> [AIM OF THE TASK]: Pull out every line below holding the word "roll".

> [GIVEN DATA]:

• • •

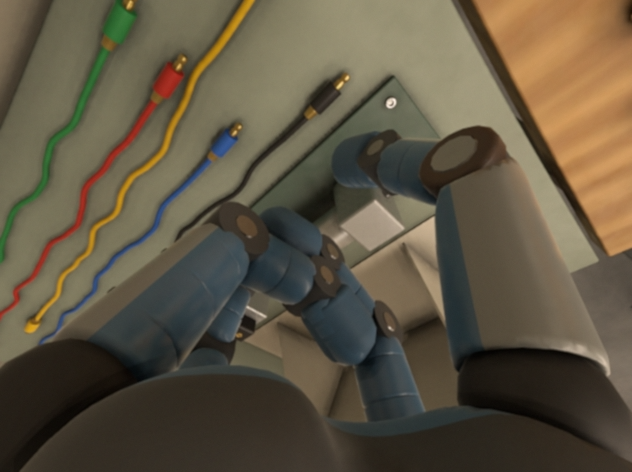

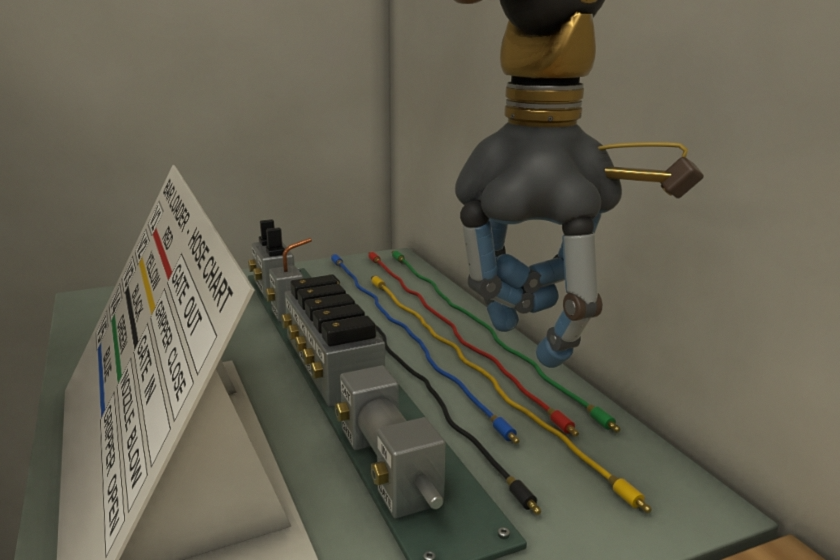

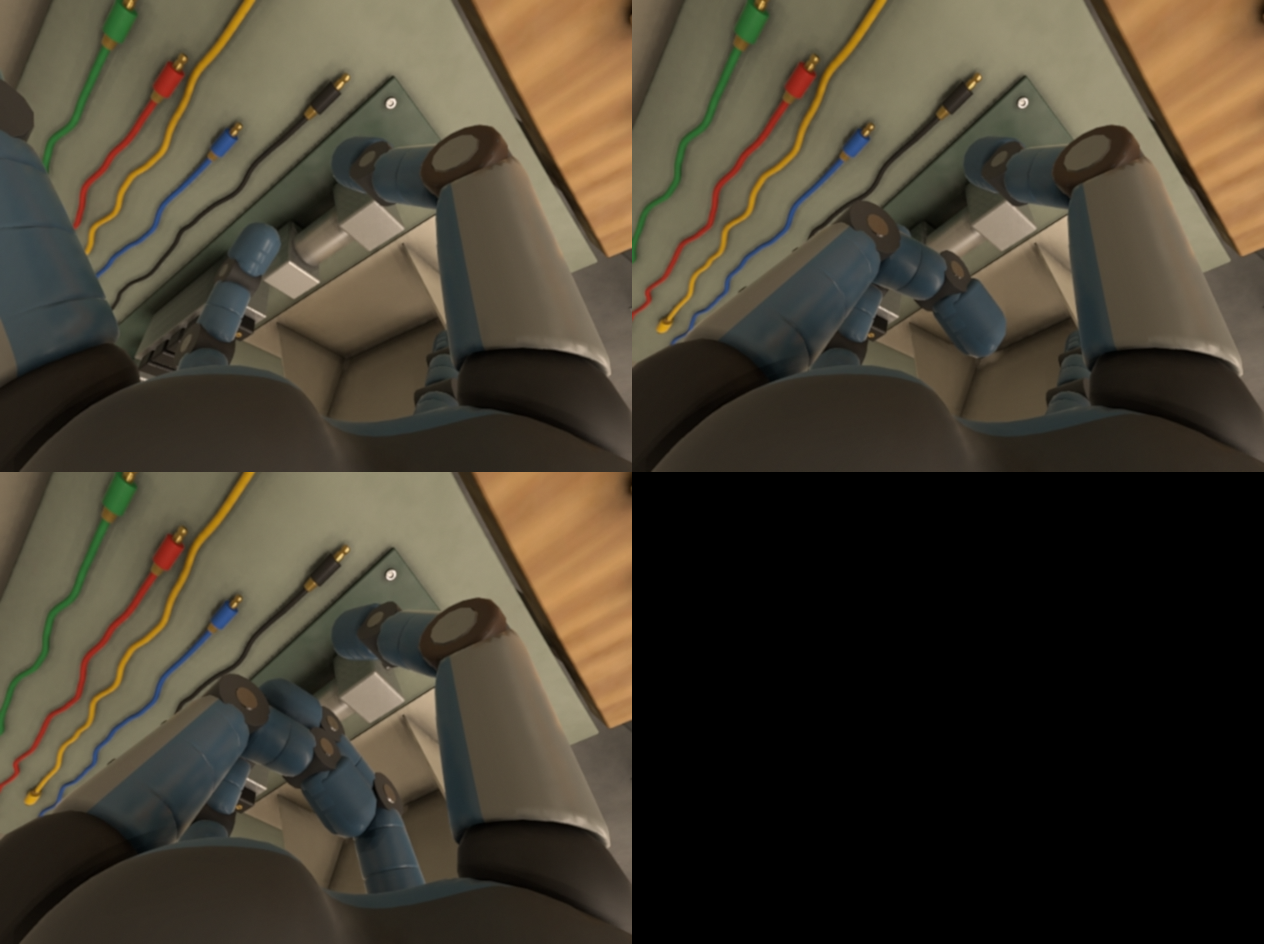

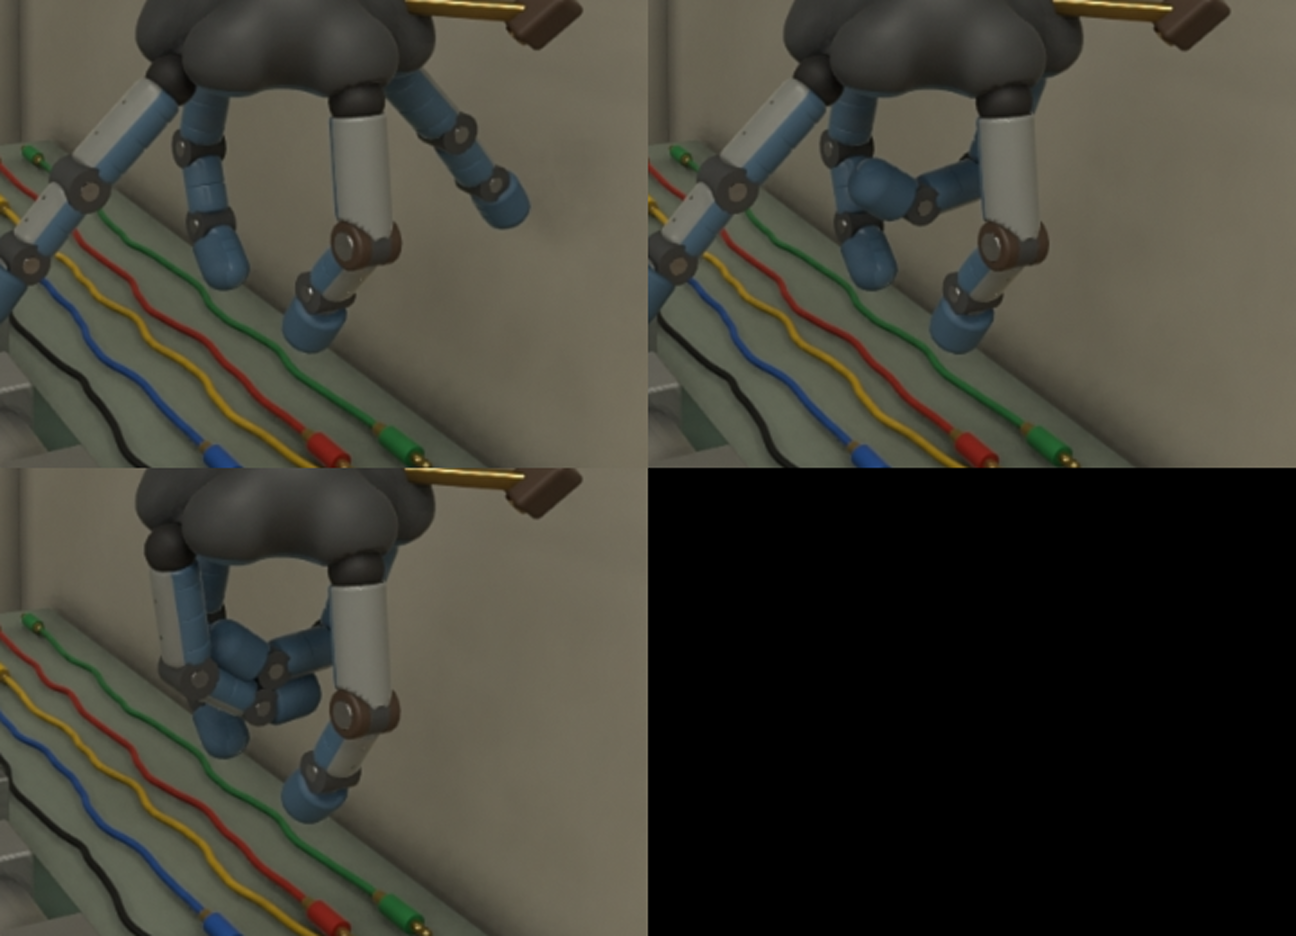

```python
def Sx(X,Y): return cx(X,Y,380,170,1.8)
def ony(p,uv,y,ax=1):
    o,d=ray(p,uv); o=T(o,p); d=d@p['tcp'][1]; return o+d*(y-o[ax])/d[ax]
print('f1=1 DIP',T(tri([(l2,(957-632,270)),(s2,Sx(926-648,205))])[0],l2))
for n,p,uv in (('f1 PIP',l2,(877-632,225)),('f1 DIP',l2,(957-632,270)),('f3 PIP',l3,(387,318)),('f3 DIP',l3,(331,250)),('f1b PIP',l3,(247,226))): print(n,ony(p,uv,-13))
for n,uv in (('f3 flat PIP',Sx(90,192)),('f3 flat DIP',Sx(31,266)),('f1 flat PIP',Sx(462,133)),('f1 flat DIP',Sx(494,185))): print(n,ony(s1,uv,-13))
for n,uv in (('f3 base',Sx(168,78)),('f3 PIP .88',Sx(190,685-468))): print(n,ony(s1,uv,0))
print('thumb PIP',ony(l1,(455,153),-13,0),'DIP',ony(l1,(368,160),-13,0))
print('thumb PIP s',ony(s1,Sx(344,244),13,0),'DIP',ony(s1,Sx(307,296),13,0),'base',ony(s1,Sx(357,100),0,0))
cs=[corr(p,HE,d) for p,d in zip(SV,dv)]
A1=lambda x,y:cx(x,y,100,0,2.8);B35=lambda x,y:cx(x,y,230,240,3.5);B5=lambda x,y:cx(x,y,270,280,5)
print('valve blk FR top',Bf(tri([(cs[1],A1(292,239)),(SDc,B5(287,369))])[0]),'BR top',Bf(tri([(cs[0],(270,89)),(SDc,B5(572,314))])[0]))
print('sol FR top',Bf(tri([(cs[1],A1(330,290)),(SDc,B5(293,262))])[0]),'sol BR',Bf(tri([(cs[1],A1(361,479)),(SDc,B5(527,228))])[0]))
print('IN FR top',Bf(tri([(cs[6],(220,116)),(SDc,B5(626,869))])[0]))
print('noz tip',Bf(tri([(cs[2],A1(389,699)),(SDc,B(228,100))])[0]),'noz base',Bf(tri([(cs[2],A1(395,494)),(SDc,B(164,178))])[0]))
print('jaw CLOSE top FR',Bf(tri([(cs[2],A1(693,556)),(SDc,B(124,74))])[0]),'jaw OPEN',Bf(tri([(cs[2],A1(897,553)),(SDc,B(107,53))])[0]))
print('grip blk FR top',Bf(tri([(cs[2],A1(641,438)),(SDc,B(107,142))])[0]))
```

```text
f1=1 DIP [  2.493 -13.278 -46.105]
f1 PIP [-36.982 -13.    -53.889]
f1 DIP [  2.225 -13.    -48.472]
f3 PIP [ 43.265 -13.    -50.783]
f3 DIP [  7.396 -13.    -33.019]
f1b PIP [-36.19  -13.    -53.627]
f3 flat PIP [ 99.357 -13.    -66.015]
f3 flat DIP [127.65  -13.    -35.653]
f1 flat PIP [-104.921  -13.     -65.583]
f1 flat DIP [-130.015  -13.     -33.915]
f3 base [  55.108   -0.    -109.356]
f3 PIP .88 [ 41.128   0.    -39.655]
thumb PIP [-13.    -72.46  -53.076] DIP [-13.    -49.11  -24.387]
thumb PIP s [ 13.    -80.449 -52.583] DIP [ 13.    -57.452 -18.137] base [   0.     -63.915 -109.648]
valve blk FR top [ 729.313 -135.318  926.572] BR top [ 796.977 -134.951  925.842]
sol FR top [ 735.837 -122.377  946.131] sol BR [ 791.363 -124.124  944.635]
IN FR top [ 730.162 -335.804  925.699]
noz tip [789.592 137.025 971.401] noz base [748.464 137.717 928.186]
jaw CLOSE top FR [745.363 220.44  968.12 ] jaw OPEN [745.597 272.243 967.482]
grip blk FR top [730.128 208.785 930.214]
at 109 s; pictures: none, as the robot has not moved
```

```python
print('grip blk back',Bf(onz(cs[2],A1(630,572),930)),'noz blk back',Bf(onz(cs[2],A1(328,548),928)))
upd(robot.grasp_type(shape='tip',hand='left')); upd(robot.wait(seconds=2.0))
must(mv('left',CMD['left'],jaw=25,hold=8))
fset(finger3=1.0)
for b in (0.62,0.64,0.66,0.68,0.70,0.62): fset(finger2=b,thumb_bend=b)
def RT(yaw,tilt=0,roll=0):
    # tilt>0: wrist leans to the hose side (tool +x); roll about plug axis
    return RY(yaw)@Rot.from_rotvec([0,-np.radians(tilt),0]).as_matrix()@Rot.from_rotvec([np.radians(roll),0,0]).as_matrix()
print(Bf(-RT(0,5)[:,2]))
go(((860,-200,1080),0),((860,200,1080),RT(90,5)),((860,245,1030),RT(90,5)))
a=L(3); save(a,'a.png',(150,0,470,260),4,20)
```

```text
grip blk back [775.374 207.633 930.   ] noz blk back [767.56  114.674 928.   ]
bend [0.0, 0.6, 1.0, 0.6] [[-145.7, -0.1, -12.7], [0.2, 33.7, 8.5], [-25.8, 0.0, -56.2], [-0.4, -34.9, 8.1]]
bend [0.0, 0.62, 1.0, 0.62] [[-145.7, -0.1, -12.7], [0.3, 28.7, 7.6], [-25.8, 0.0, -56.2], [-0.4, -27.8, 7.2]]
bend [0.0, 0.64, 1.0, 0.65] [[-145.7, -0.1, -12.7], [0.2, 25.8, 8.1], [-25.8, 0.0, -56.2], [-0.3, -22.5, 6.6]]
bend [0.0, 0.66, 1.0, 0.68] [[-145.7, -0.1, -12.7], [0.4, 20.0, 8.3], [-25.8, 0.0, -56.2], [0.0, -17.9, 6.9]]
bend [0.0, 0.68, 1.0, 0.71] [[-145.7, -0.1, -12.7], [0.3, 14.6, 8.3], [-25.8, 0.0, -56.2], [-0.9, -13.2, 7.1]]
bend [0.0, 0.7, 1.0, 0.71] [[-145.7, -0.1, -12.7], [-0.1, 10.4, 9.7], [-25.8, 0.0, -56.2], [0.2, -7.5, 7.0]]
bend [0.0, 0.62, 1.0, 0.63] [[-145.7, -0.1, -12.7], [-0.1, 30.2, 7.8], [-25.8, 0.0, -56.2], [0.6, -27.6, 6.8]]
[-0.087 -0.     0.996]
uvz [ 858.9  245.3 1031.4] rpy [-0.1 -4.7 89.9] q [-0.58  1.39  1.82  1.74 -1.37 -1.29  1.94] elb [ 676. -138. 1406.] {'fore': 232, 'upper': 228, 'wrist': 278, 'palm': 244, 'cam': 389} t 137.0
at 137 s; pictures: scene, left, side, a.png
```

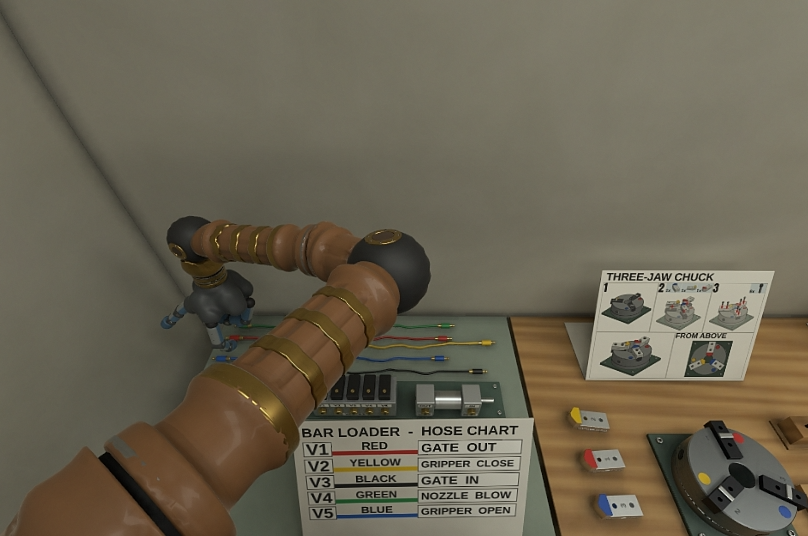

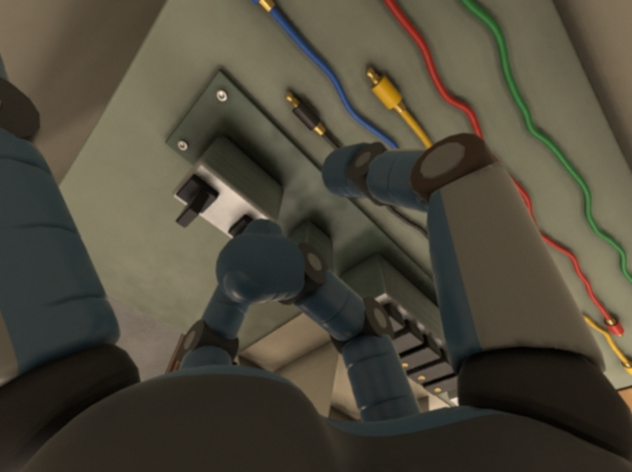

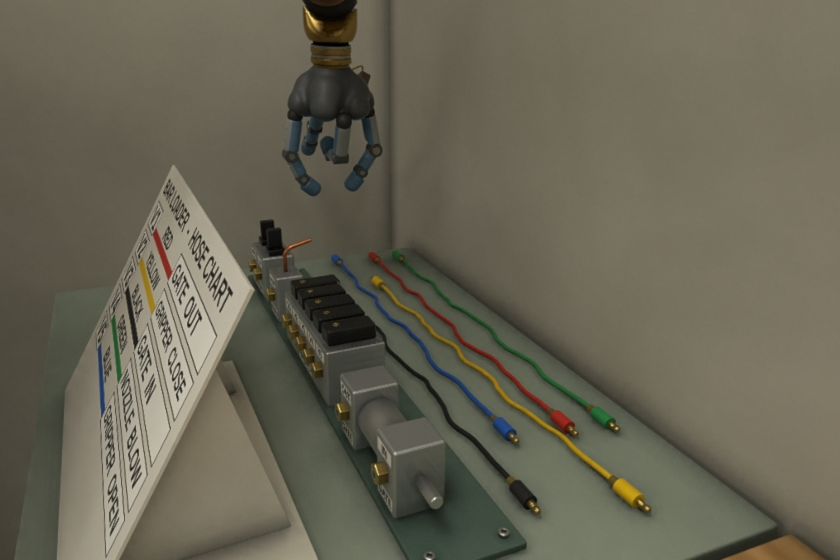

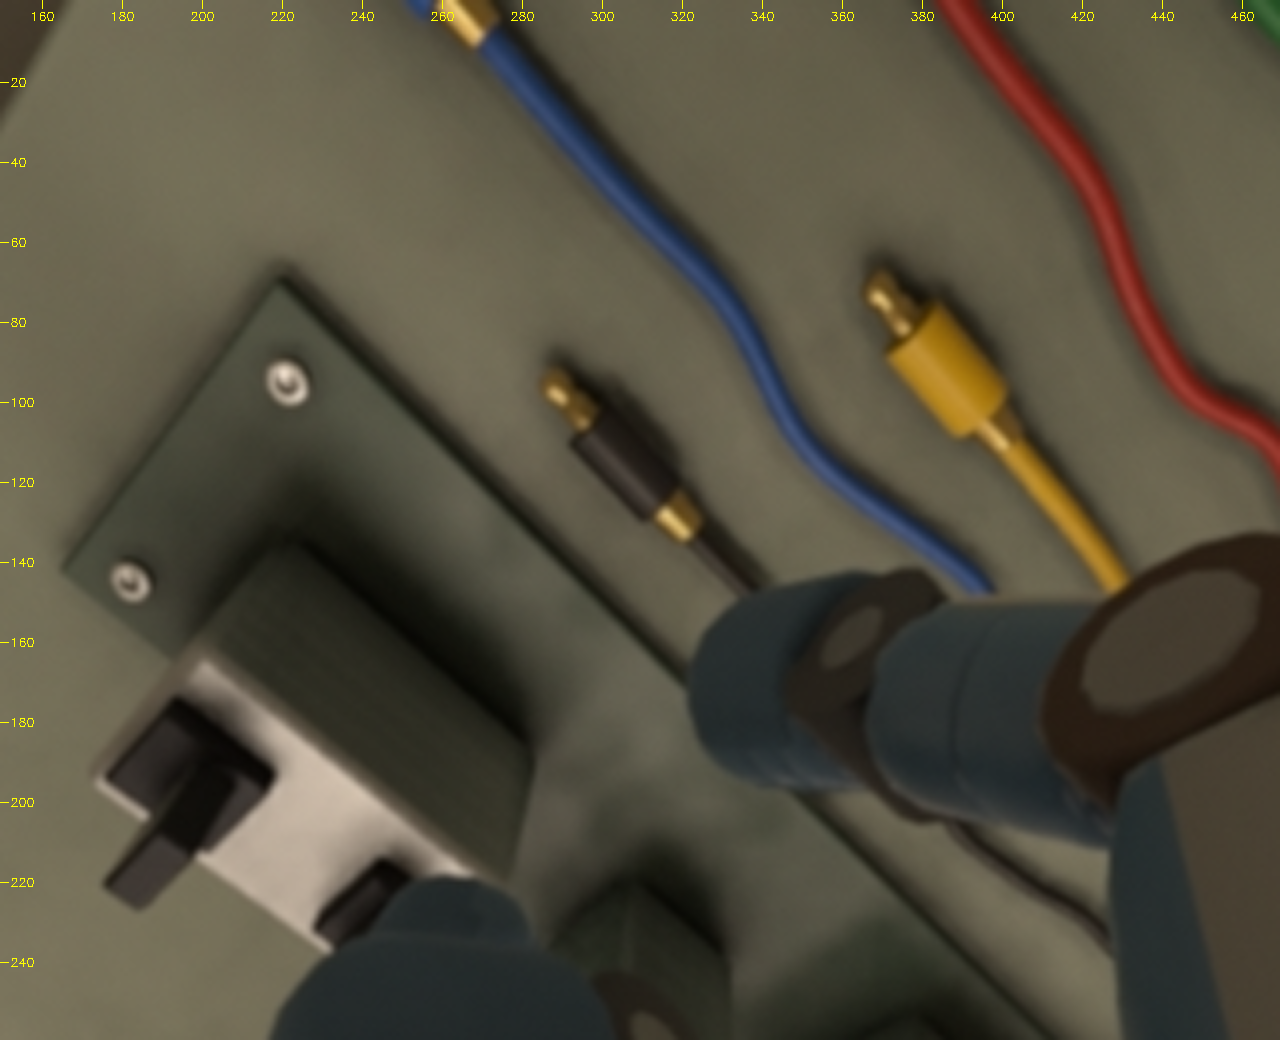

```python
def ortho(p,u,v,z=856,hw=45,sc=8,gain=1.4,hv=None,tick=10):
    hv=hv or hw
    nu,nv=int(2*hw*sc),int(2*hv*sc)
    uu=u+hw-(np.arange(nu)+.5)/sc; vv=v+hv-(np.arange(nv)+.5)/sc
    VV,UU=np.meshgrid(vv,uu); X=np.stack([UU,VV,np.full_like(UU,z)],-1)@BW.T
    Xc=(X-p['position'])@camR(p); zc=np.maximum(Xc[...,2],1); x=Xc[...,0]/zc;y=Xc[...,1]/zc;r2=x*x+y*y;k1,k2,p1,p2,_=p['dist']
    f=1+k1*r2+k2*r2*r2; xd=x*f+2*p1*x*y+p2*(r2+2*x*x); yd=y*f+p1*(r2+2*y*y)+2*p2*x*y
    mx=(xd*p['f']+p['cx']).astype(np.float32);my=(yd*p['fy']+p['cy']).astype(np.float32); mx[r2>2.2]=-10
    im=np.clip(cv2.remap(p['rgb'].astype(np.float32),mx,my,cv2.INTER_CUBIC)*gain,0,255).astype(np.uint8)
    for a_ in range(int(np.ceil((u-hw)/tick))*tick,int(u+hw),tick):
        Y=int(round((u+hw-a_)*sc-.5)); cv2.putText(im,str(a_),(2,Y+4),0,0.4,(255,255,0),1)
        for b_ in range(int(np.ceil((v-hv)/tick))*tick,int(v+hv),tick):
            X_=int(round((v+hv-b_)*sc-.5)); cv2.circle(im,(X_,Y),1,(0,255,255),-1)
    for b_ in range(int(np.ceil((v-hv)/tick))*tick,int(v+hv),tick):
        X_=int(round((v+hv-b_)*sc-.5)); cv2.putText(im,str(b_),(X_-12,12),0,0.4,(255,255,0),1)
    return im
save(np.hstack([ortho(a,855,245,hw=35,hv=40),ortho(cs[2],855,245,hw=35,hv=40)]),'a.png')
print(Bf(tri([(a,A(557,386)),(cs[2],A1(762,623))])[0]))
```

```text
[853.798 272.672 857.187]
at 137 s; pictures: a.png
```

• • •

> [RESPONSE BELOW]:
def RT(yaw,tilt=0,roll=0):
    # tilt>0: wrist leans to the hose side (tool +x); roll about plug axis
    return RY(yaw)@Rot.from_rotvec([0,-np.radians(tilt),0]).as_matrix()@Rot.from_rotvec([np.radians(roll),0,0]).as_matrix()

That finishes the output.